Gelegentlich wünschte sich Lander, dass er einmal die Möglichkeit hätte, nach Zubieta zu kommen, um Marrero seine Handschuhe signieren zu lassen. Doch der Moment, der ihm am wichtigsten war, war die Ankunft der Mannschaft aus Sevilla am Flughafen Hondarribia. Mit seinen Handschuhen bewaffnet, drängte er sich an die Absperrung, um seinen Helden zu sehen. Seine Mutter schrieb Marrero, um ihm mitzuteilen, dass Lander links von der Absperrung stünde, falls er ihn bemerken sollte. Sie erwartete keine Antwort, angesichts der vielen Nachrichten, die der Held von La Cartuja sicher erhalten hatte.
Doch dann klingelte Landers Handy. Eine Nachricht von Marrero auf Baskisch: „¡Vamos! A ver si hay suerte y nos vemos“ (Los geht’s! Mal sehen, ob wir Glück haben und uns sehen). In der Aufregung rief Mariana ihrem Sohn zu, er solle Marrero bitten, seine Handschuhe zu signieren. Doch inmitten des Lärms war sie sich nicht sicher, ob er die Botschaft erreichte. Als Marrero aus dem Flughafengebäude kam, machte er ein Interview und suchte dann im Publikum nach jemandem. Und dann sah er Lander. Er ging direkt auf den Jungen zu und fragte: „Lander, wie geht es dir?“. Lander konnte nur mit schwacher Stimme antworten: „Gut“. Er war nicht bewusst, Teil eines der ikonischsten Momente der Ankunft von Real Sociedad als Copa del Rey-Champions zu sein.
Mit seinen signierten Handschuhen, der Zuneigung von Unai Marrero und dem Glücksgefühl eines Meisters kehrte Lander nach Hause zurück.

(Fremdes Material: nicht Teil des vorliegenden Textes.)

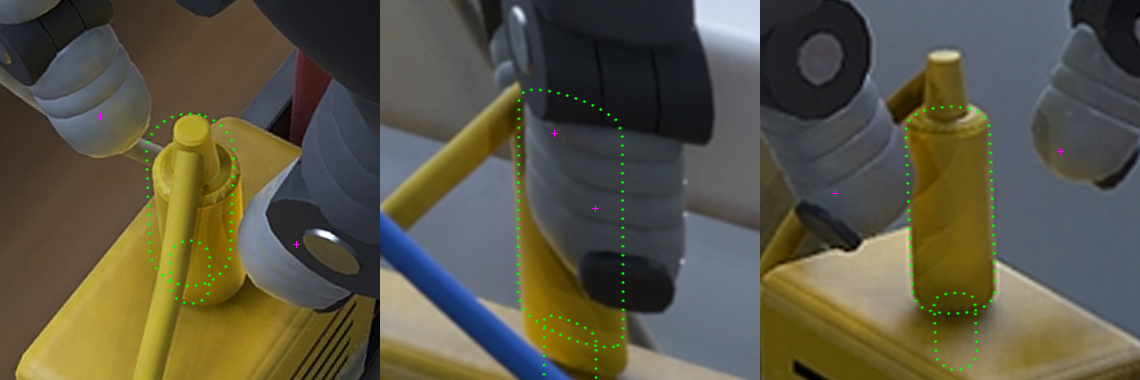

Auch in der Nacht hatte er Mühe zu schlafen und seine Mutter konnte ihn erst heute davon überzeugen, die Handschuhe ins Haus zu bringen. „Ich habe ihm gesagt, dass er sie sonst verlieren könnte und dass es seine Lehrerin verrückt machen würde“, lachte Mariana. „Aber ich habe ihm versprochen, dass er sie bei der Feier mitnehmen und damit seinen Helden begrüßen kann.“
Es ist die Geschichte von Lander, einem achtjährigen Jungen, der bereits eine große Schlacht hinter sich hat. Sein Weg zum Sieg ist noch nicht zu Ende, aber er sieht ihn nun klarer vor sich. Und in diesem Kampf steht seine Familie, einschließlich des ehemaligen Torwarts von Real Sociedad, Manuel Cervantes (Marias Bruder), ihm zur Seite. Sie sind unendlich dankbar für Unai Marrero, den Helden, der einen weiteren Helden – einen achtjährigen Jungen namens Lander Pérez Emparan – hat.